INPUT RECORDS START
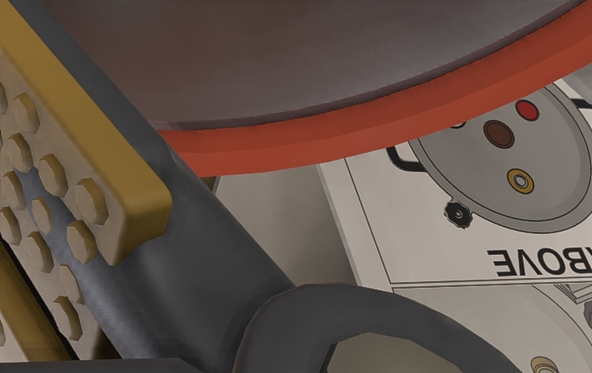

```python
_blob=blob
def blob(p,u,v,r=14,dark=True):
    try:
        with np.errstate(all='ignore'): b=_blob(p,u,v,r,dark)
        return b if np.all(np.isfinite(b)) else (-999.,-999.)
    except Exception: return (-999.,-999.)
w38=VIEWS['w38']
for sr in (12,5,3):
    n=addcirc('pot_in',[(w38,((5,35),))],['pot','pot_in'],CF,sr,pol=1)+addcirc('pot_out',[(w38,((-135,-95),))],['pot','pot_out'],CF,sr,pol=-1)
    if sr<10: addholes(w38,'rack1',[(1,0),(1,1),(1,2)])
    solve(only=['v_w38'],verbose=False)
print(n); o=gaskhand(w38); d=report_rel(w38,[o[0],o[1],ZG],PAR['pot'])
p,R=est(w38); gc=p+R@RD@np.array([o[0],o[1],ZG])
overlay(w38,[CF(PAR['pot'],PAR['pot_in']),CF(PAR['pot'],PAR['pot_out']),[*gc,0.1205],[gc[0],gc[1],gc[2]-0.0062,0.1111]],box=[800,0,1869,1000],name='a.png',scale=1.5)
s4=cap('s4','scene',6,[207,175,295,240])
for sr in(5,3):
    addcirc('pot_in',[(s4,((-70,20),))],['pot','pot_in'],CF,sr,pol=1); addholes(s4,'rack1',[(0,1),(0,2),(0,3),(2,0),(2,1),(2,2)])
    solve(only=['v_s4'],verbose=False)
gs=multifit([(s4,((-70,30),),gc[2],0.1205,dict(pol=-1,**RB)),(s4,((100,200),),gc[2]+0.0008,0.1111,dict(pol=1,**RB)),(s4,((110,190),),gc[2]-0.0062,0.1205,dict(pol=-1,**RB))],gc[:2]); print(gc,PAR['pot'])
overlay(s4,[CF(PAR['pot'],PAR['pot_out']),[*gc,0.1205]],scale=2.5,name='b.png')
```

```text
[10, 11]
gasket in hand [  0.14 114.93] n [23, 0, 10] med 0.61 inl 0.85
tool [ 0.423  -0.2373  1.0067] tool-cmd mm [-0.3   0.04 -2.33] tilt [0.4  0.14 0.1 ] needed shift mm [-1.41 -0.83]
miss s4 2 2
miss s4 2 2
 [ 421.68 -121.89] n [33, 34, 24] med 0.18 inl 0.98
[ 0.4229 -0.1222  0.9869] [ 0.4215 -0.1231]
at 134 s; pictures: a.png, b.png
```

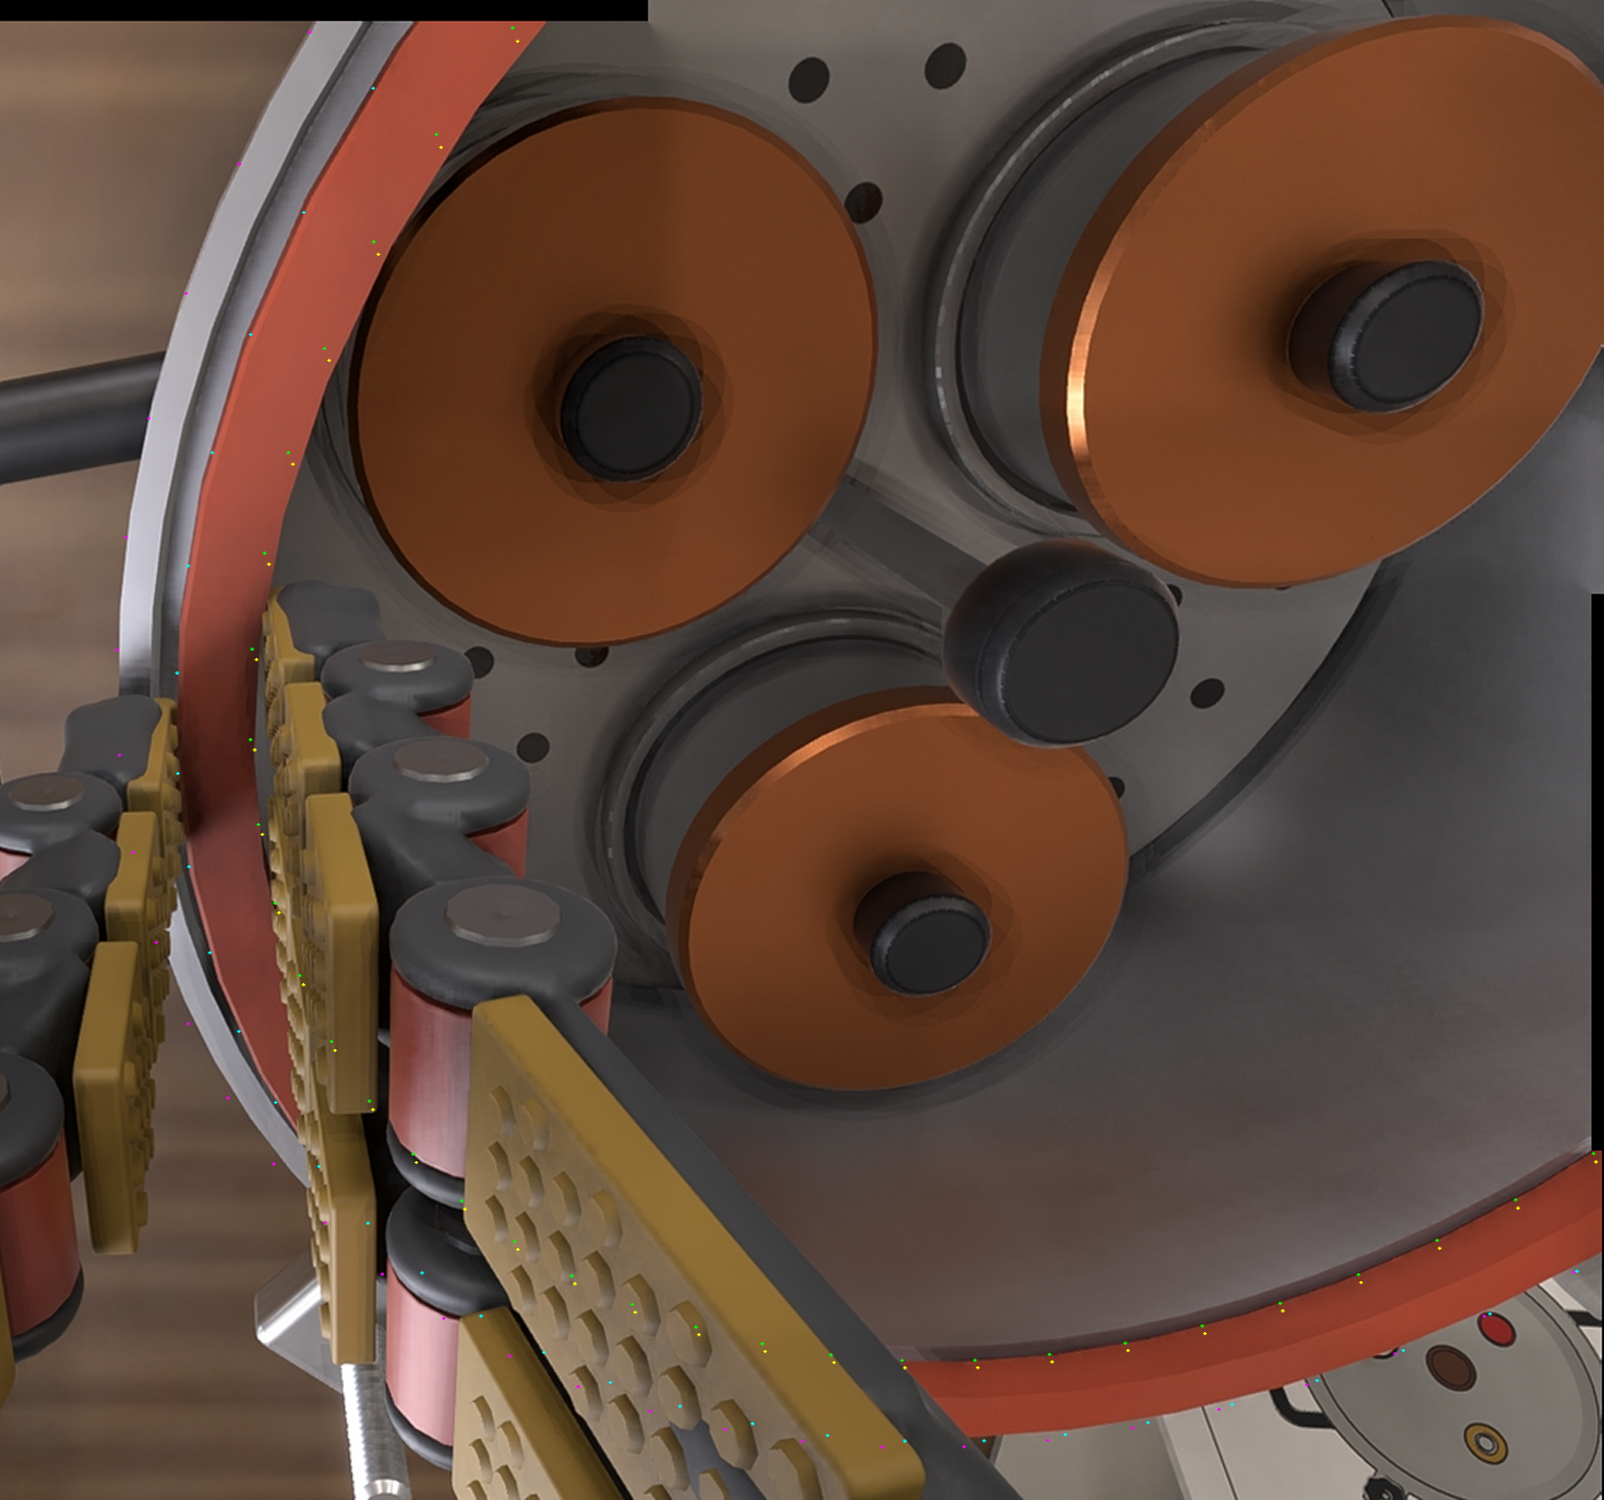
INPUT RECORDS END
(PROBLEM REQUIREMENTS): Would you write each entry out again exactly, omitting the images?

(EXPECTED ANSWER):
```python
_blob=blob
def blob(p,u,v,r=14,dark=True):
    try:
        with np.errstate(all='ignore'): b=_blob(p,u,v,r,dark)
        return b if np.all(np.isfinite(b)) else (-999.,-999.)
    except Exception: return (-999.,-999.)
w38=VIEWS['w38']
for sr in (12,5,3):
    n=addcirc('pot_in',[(w38,((5,35),))],['pot','pot_in'],CF,sr,pol=1)+addcirc('pot_out',[(w38,((-135,-95),))],['pot','pot_out'],CF,sr,pol=-1)
    if sr<10: addholes(w38,'rack1',[(1,0),(1,1),(1,2)])
    solve(only=['v_w38'],verbose=False)
print(n); o=gaskhand(w38); d=report_rel(w38,[o[0],o[1],ZG],PAR['pot'])
p,R=est(w38); gc=p+R@RD@np.array([o[0],o[1],ZG])
overlay(w38,[CF(PAR['pot'],PAR['pot_in']),CF(PAR['pot'],PAR['pot_out']),[*gc,0.1205],[gc[0],gc[1],gc[2]-0.0062,0.1111]],box=[800,0,1869,1000],name='a.png',scale=1.5)
s4=cap('s4','scene',6,[207,175,295,240])
for sr in(5,3):
    addcirc('pot_in',[(s4,((-70,20),))],['pot','pot_in'],CF,sr,pol=1); addholes(s4,'rack1',[(0,1),(0,2),(0,3),(2,0),(2,1),(2,2)])
    solve(only=['v_s4'],verbose=False)
gs=multifit([(s4,((-70,30),),gc[2],0.1205,dict(pol=-1,**RB)),(s4,((100,200),),gc[2]+0.0008,0.1111,dict(pol=1,**RB)),(s4,((110,190),),gc[2]-0.0062,0.1205,dict(pol=-1,**RB))],gc[:2]); print(gc,PAR['pot'])
overlay(s4,[CF(PAR['pot'],PAR['pot_out']),[*gc,0.1205]],scale=2.5,name='b.png')
```

```text
[10, 11]
gasket in hand [  0.14 114.93] n [23, 0, 10] med 0.61 inl 0.85
tool [ 0.423  -0.2373  1.0067] tool-cmd mm [-0.3   0.04 -2.33] tilt [0.4  0.14 0.1 ] needed shift mm [-1.41 -0.83]
miss s4 2 2
miss s4 2 2
 [ 421.68 -121.89] n [33, 34, 24] med 0.18 inl 0.98
[ 0.4229 -0.1222  0.9869] [ 0.4215 -0.1231]
at 134 s; pictures: a.png, b.png
```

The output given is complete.